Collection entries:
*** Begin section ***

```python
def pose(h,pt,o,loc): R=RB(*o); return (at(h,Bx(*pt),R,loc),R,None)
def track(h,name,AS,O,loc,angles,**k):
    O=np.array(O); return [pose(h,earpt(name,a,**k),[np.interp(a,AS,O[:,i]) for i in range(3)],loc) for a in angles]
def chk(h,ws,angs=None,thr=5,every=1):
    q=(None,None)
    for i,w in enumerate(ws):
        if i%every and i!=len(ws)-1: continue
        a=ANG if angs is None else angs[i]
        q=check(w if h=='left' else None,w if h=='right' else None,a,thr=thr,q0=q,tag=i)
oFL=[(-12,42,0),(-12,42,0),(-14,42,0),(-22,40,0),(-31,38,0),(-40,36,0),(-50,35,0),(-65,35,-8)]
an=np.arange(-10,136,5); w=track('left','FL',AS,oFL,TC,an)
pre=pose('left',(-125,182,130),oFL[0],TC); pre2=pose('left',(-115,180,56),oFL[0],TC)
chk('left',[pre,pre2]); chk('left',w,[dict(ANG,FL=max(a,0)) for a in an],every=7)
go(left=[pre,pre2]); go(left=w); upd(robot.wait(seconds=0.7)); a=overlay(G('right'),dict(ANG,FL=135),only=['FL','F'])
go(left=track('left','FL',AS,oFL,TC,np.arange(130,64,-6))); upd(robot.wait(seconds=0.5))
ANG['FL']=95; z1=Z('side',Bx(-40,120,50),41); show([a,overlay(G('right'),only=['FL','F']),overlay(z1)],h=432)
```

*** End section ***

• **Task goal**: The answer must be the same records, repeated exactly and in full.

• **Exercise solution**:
```python
def pose(h,pt,o,loc): R=RB(*o); return (at(h,Bx(*pt),R,loc),R,None)
def track(h,name,AS,O,loc,angles,**k):
    O=np.array(O); return [pose(h,earpt(name,a,**k),[np.interp(a,AS,O[:,i]) for i in range(3)],loc) for a in angles]
def chk(h,ws,angs=None,thr=5,every=1):
    q=(None,None)
    for i,w in enumerate(ws):
        if i%every and i!=len(ws)-1: continue
        a=ANG if angs is None else angs[i]
        q=check(w if h=='left' else None,w if h=='right' else None,a,thr=thr,q0=q,tag=i)
oFL=[(-12,42,0),(-12,42,0),(-14,42,0),(-22,40,0),(-31,38,0),(-40,36,0),(-50,35,0),(-65,35,-8)]
an=np.arange(-10,136,5); w=track('left','FL',AS,oFL,TC,an)
pre=pose('left',(-125,182,130),oFL[0],TC); pre2=pose('left',(-115,180,56),oFL[0],TC)
chk('left',[pre,pre2]); chk('left',w,[dict(ANG,FL=max(a,0)) for a in an],every=7)
go(left=[pre,pre2]); go(left=w); upd(robot.wait(seconds=0.7)); a=overlay(G('right'),dict(ANG,FL=135),only=['FL','F'])
go(left=track('left','FL',AS,oFL,TC,np.arange(130,64,-6))); upd(robot.wait(seconds=0.5))
ANG['FL']=95; z1=Z('side',Bx(-40,120,50),41); show([a,overlay(G('right'),only=['FL','F']),overlay(z1)],h=432)
```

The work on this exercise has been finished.